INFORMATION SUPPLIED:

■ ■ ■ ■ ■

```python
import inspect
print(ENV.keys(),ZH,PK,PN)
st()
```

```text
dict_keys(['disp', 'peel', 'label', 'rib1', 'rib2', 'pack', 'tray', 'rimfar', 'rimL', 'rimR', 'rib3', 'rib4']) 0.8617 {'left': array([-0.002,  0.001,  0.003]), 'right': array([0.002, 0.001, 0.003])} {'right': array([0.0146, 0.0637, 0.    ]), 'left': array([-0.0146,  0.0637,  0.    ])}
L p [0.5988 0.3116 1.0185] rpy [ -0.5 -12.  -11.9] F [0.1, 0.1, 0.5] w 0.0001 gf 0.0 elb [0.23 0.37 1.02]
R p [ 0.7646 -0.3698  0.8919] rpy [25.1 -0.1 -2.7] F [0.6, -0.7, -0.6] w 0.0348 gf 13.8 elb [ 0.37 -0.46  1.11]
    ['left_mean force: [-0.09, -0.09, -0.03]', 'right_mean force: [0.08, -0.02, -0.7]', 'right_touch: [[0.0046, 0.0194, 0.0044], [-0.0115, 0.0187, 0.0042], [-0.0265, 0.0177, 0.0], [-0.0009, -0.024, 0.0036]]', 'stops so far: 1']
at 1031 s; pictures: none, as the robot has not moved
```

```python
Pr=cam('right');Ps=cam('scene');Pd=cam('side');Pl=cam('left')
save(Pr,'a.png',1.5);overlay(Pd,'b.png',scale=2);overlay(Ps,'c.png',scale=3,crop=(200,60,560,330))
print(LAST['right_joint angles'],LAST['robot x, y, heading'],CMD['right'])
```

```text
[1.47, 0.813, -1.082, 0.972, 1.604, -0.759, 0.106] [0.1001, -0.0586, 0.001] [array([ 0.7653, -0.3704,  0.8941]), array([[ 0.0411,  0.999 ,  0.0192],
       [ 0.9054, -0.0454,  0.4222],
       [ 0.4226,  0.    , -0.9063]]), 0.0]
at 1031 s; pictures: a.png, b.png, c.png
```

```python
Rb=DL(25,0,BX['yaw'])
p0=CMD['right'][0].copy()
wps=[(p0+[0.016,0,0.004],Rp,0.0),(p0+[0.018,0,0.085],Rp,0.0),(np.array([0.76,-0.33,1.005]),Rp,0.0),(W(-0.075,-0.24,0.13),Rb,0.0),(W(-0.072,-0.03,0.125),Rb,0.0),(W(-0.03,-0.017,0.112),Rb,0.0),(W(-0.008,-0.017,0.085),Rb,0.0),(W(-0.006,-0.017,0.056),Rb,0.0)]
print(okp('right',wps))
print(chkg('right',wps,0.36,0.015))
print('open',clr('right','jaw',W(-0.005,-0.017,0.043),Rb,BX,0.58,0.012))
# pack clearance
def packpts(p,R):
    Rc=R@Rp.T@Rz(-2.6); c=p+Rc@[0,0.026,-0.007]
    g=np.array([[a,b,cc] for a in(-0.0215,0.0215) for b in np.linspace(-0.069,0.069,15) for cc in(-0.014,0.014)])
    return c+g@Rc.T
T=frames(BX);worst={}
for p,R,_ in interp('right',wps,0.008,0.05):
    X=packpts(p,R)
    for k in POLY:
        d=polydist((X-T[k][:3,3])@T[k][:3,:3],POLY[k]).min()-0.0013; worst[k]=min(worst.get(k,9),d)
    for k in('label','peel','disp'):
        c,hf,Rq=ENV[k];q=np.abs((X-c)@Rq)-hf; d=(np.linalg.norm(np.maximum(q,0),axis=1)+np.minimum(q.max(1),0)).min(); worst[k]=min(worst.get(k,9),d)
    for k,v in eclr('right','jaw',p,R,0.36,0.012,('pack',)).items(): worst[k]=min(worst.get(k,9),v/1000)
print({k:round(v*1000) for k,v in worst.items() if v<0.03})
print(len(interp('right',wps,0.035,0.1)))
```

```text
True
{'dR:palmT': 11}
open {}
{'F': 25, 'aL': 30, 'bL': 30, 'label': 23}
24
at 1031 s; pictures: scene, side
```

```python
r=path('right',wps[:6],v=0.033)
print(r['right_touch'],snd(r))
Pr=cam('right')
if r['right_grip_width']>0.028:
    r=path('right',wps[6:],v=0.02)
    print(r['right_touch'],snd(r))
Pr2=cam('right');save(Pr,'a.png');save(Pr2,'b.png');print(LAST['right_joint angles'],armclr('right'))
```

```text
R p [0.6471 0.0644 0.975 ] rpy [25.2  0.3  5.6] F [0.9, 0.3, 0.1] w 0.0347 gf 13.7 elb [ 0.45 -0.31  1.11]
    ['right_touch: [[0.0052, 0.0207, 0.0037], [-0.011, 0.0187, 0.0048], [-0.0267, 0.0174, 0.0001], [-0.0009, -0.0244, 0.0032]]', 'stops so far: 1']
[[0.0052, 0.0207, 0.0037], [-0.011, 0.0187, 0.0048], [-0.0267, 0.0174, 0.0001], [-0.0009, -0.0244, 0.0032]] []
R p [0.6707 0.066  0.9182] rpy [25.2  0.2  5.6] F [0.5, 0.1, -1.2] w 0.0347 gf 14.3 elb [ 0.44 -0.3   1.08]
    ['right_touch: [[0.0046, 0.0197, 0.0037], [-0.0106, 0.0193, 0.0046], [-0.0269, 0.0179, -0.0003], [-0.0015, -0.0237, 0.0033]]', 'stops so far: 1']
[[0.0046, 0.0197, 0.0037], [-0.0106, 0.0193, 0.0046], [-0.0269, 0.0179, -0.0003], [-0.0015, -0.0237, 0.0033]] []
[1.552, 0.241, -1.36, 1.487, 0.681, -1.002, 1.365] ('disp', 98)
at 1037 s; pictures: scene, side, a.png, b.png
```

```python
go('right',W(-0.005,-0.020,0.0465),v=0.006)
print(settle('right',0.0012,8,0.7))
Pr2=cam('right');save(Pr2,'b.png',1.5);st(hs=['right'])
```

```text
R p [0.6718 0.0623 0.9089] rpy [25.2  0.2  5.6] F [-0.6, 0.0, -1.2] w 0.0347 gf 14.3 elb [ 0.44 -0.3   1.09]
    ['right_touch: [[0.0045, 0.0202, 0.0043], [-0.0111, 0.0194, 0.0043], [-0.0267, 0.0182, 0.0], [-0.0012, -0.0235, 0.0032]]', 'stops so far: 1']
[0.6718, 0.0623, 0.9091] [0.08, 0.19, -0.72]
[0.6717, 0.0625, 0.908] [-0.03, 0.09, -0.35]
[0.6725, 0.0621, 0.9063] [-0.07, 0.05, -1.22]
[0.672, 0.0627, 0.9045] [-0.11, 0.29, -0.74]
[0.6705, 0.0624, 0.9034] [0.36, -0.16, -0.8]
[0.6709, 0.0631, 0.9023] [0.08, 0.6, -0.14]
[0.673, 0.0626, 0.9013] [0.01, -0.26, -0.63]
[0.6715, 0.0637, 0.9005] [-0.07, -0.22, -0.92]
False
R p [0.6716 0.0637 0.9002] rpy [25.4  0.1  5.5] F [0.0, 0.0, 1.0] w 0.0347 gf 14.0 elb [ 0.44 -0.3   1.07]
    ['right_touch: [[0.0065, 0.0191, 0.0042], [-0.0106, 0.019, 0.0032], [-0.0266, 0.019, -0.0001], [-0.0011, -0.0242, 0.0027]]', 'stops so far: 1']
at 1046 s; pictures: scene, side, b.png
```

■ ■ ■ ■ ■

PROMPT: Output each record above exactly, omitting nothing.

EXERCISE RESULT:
```python
import inspect
print(ENV.keys(),ZH,PK,PN)
st()
```

```text
dict_keys(['disp', 'peel', 'label', 'rib1', 'rib2', 'pack', 'tray', 'rimfar', 'rimL', 'rimR', 'rib3', 'rib4']) 0.8617 {'left': array([-0.002,  0.001,  0.003]), 'right': array([0.002, 0.001, 0.003])} {'right': array([0.0146, 0.0637, 0.    ]), 'left': array([-0.0146,  0.0637,  0.    ])}
L p [0.5988 0.3116 1.0185] rpy [ -0.5 -12.  -11.9] F [0.1, 0.1, 0.5] w 0.0001 gf 0.0 elb [0.23 0.37 1.02]
R p [ 0.7646 -0.3698  0.8919] rpy [25.1 -0.1 -2.7] F [0.6, -0.7, -0.6] w 0.0348 gf 13.8 elb [ 0.37 -0.46  1.11]
    ['left_mean force: [-0.09, -0.09, -0.03]', 'right_mean force: [0.08, -0.02, -0.7]', 'right_touch: [[0.0046, 0.0194, 0.0044], [-0.0115, 0.0187, 0.0042], [-0.0265, 0.0177, 0.0], [-0.0009, -0.024, 0.0036]]', 'stops so far: 1']
at 1031 s; pictures: none, as the robot has not moved
```

```python
Pr=cam('right');Ps=cam('scene');Pd=cam('side');Pl=cam('left')
save(Pr,'a.png',1.5);overlay(Pd,'b.png',scale=2);overlay(Ps,'c.png',scale=3,crop=(200,60,560,330))
print(LAST['right_joint angles'],LAST['robot x, y, heading'],CMD['right'])
```

```text
[1.47, 0.813, -1.082, 0.972, 1.604, -0.759, 0.106] [0.1001, -0.0586, 0.001] [array([ 0.7653, -0.3704,  0.8941]), array([[ 0.0411,  0.999 ,  0.0192],
       [ 0.9054, -0.0454,  0.4222],
       [ 0.4226,  0.    , -0.9063]]), 0.0]
at 1031 s; pictures: a.png, b.png, c.png
```

```python
Rb=DL(25,0,BX['yaw'])
p0=CMD['right'][0].copy()
wps=[(p0+[0.016,0,0.004],Rp,0.0),(p0+[0.018,0,0.085],Rp,0.0),(np.array([0.76,-0.33,1.005]),Rp,0.0),(W(-0.075,-0.24,0.13),Rb,0.0),(W(-0.072,-0.03,0.125),Rb,0.0),(W(-0.03,-0.017,0.112),Rb,0.0),(W(-0.008,-0.017,0.085),Rb,0.0),(W(-0.006,-0.017,0.056),Rb,0.0)]
print(okp('right',wps))
print(chkg('right',wps,0.36,0.015))
print('open',clr('right','jaw',W(-0.005,-0.017,0.043),Rb,BX,0.58,0.012))
# pack clearance
def packpts(p,R):
    Rc=R@Rp.T@Rz(-2.6); c=p+Rc@[0,0.026,-0.007]
    g=np.array([[a,b,cc] for a in(-0.0215,0.0215) for b in np.linspace(-0.069,0.069,15) for cc in(-0.014,0.014)])
    return c+g@Rc.T
T=frames(BX);worst={}
for p,R,_ in interp('right',wps,0.008,0.05):
    X=packpts(p,R)
    for k in POLY:
        d=polydist((X-T[k][:3,3])@T[k][:3,:3],POLY[k]).min()-0.0013; worst[k]=min(worst.get(k,9),d)
    for k in('label','peel','disp'):
        c,hf,Rq=ENV[k];q=np.abs((X-c)@Rq)-hf; d=(np.linalg.norm(np.maximum(q,0),axis=1)+np.minimum(q.max(1),0)).min(); worst[k]=min(worst.get(k,9),d)
    for k,v in eclr('right','jaw',p,R,0.36,0.012,('pack',)).items(): worst[k]=min(worst.get(k,9),v/1000)
print({k:round(v*1000) for k,v in worst.items() if v<0.03})
print(len(interp('right',wps,0.035,0.1)))
```

```text
True
{'dR:palmT': 11}
open {}
{'F': 25, 'aL': 30, 'bL': 30, 'label': 23}
24
at 1031 s; pictures: scene, side
```

```python
r=path('right',wps[:6],v=0.033)
print(r['right_touch'],snd(r))
Pr=cam('right')
if r['right_grip_width']>0.028:
    r=path('right',wps[6:],v=0.02)
    print(r['right_touch'],snd(r))
Pr2=cam('right');save(Pr,'a.png');save(Pr2,'b.png');print(LAST['right_joint angles'],armclr('right'))
```

```text
R p [0.6471 0.0644 0.975 ] rpy [25.2  0.3  5.6] F [0.9, 0.3, 0.1] w 0.0347 gf 13.7 elb [ 0.45 -0.31  1.11]
    ['right_touch: [[0.0052, 0.0207, 0.0037], [-0.011, 0.0187, 0.0048], [-0.0267, 0.0174, 0.0001], [-0.0009, -0.0244, 0.0032]]', 'stops so far: 1']
[[0.0052, 0.0207, 0.0037], [-0.011, 0.0187, 0.0048], [-0.0267, 0.0174, 0.0001], [-0.0009, -0.0244, 0.0032]] []
R p [0.6707 0.066  0.9182] rpy [25.2  0.2  5.6] F [0.5, 0.1, -1.2] w 0.0347 gf 14.3 elb [ 0.44 -0.3   1.08]
    ['right_touch: [[0.0046, 0.0197, 0.0037], [-0.0106, 0.0193, 0.0046], [-0.0269, 0.0179, -0.0003], [-0.0015, -0.0237, 0.0033]]', 'stops so far: 1']
[[0.0046, 0.0197, 0.0037], [-0.0106, 0.0193, 0.0046], [-0.0269, 0.0179, -0.0003], [-0.0015, -0.0237, 0.0033]] []
[1.552, 0.241, -1.36, 1.487, 0.681, -1.002, 1.365] ('disp', 98)
at 1037 s; pictures: scene, side, a.png, b.png
```

```python
go('right',W(-0.005,-0.020,0.0465),v=0.006)
print(settle('right',0.0012,8,0.7))
Pr2=cam('right');save(Pr2,'b.png',1.5);st(hs=['right'])
```

```text
R p [0.6718 0.0623 0.9089] rpy [25.2  0.2  5.6] F [-0.6, 0.0, -1.2] w 0.0347 gf 14.3 elb [ 0.44 -0.3   1.09]
    ['right_touch: [[0.0045, 0.0202, 0.0043], [-0.0111, 0.0194, 0.0043], [-0.0267, 0.0182, 0.0], [-0.0012, -0.0235, 0.0032]]', 'stops so far: 1']
[0.6718, 0.0623, 0.9091] [0.08, 0.19, -0.72]
[0.6717, 0.0625, 0.908] [-0.03, 0.09, -0.35]
[0.6725, 0.0621, 0.9063] [-0.07, 0.05, -1.22]
[0.672, 0.0627, 0.9045] [-0.11, 0.29, -0.74]
[0.6705, 0.0624, 0.9034] [0.36, -0.16, -0.8]
[0.6709, 0.0631, 0.9023] [0.08, 0.6, -0.14]
[0.673, 0.0626, 0.9013] [0.01, -0.26, -0.63]
[0.6715, 0.0637, 0.9005] [-0.07, -0.22, -0.92]
False
R p [0.6716 0.0637 0.9002] rpy [25.4  0.1  5.5] F [0.0, 0.0, 1.0] w 0.0347 gf 14.0 elb [ 0.44 -0.3   1.07]
    ['right_touch: [[0.0065, 0.0191, 0.0042], [-0.0106, 0.019, 0.0032], [-0.0266, 0.019, -0.0001], [-0.0011, -0.0242, 0.0027]]', 'stops so far: 1']
at 1046 s; pictures: scene, side, b.png
```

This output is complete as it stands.